I was wondering if other people who use Ableton Live record vocals in a similar way as I do. See the screenshot above? You can click it to view it full size. What I have here is a very basic drum beat and two simple melodies for the verse and chorus. I set up a scene for each and leave a bunch of empty clip slots in between them (vertically) so I can record a bunch of takes. I usually record 2-4 takes per verse. The blue arrows are pointing to the takes, white arrows are on the scenes. If I’m feeling crazy I will label them Verse 1-1, Verse 1-2, Verse 2-1, etc… More importantly I leave a blank clip slot between each verse.

After I have my takes I then switch over to Arrangement View, duplicate the Vocal channel three times, comp the vocals (take the best bits from each take) and then consolidate all the perfect bits by hitting Command-J.
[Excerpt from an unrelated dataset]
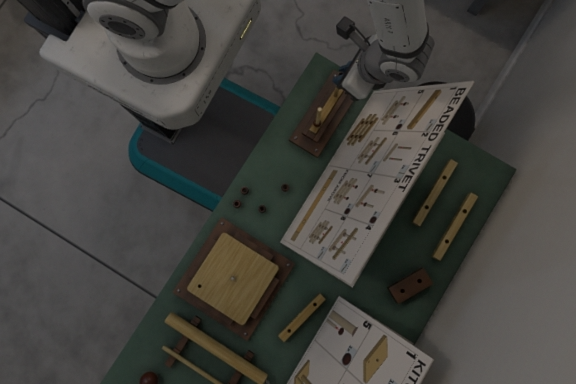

So what else can I note here? Well, I usually record vocals right after I get the basic melody and drums. First off, your CPU is happy there isn’t much going on so you can knock down the CPU latency to 96ms while you monitor yourself singing. I also find it best to work out the melody and voice in a pure or simple state. If you get too far into a song and then try and add vocals there’s a chance they may just not work. Lastly, in case your wondering 90% of what I keep comes from the first verses I record. I guess I’m best when I’m not thinking too much.

I remember Cubase had some nice comping methods. I also know in Live you can record multiple takes in one shot and then slide the start flag in Clip View around but I still like seeing my takes separate.

What’s your method?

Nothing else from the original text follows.